Catallena wiped more glitter and tears off her face. When she finally uttered her answer it came out very shaky. “Sam wanted to practice his homework.”
“Samuel Snicket,” McGonagall huffed after a moment, seeming to already be familiar with the boy, and walked around to her writing desk to look for something. “Has he been bothering you before?” Catallena shook her head no. “And you are sure you are quite alright now?” their professor confirmed, getting a nod from Catallena.
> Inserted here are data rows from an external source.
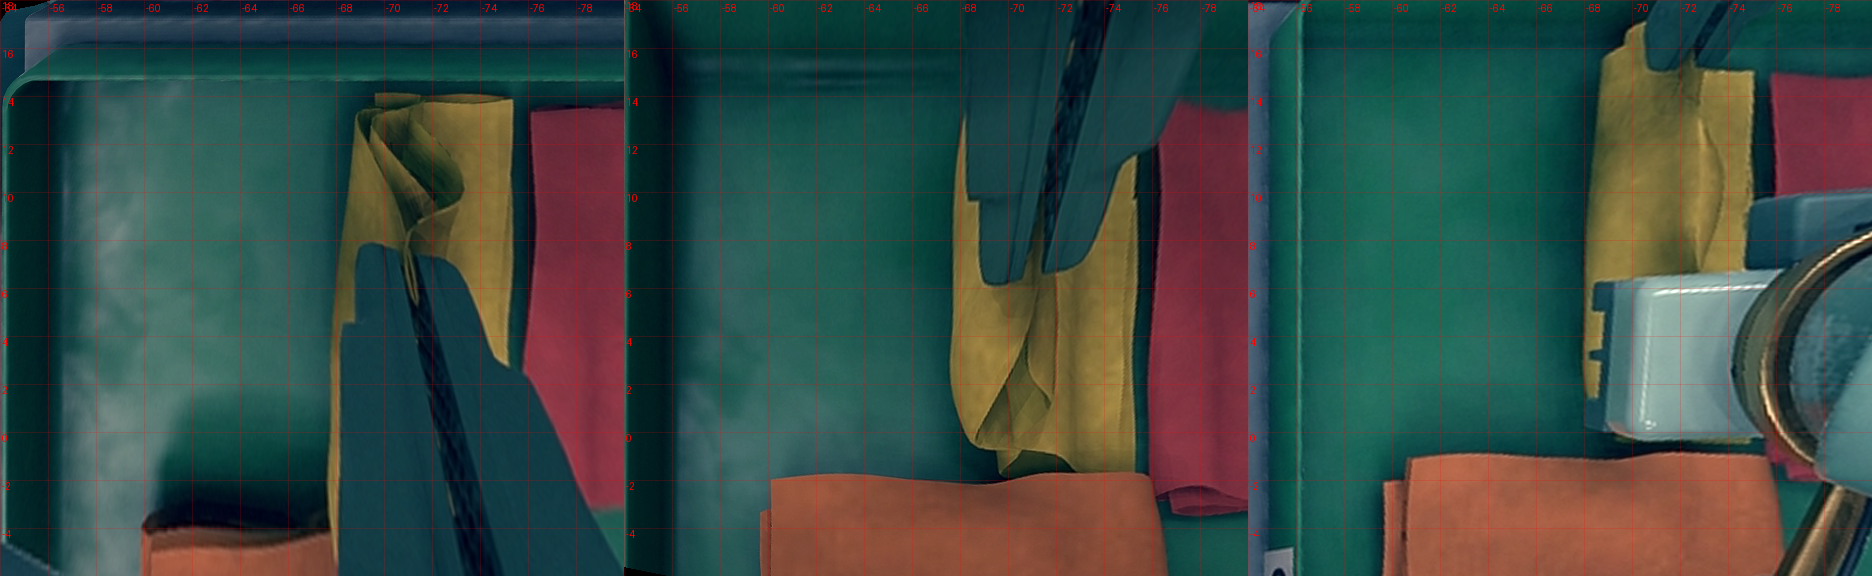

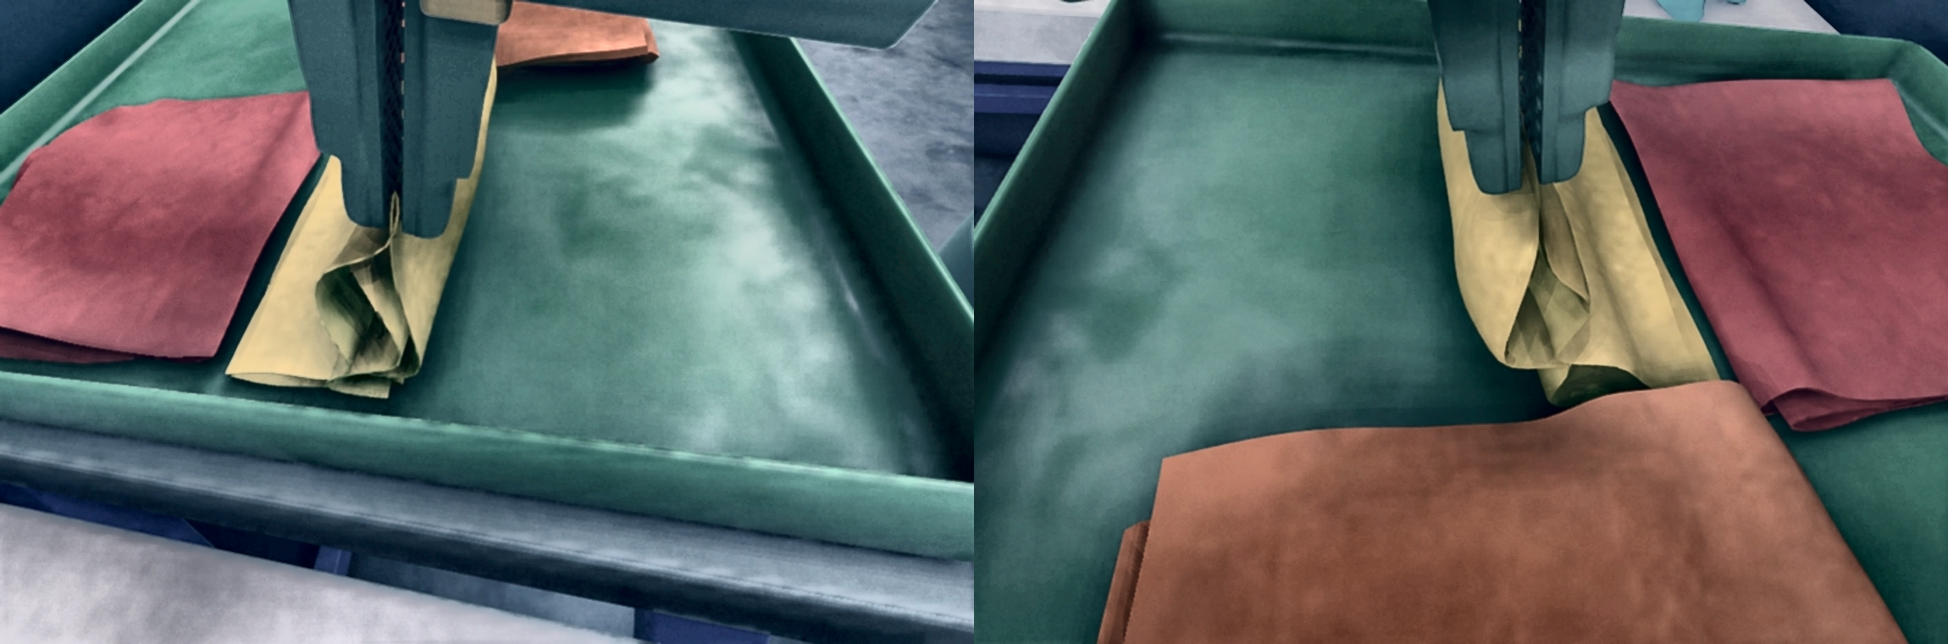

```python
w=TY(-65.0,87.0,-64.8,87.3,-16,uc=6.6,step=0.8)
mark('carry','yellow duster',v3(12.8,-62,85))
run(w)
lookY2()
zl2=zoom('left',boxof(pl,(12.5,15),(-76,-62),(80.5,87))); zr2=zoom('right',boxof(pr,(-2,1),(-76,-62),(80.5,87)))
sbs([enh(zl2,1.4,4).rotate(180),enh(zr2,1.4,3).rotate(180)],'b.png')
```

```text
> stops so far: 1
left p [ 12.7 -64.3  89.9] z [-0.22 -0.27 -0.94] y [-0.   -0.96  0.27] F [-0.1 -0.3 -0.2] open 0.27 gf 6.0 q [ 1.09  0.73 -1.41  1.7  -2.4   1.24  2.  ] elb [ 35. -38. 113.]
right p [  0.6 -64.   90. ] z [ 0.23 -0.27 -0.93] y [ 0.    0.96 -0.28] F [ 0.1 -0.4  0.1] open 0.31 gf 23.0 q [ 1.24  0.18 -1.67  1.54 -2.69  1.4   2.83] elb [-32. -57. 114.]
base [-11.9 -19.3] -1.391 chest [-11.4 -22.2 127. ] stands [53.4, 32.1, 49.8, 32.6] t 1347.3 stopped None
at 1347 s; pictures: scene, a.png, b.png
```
Harry reached out to pull a feather from the girl’s hair.
McGonagall stopped her rummaging of her desk to look at the trio with softened eyes. “Breakfast is over, but I’ll ask the elves to send something to the Gryffindor common room, if you two would take your friend there,” she asked Ron and Harry. “An exception, of course, only for today,” McGonagall added. “I think it best to spend Christmas with friends.”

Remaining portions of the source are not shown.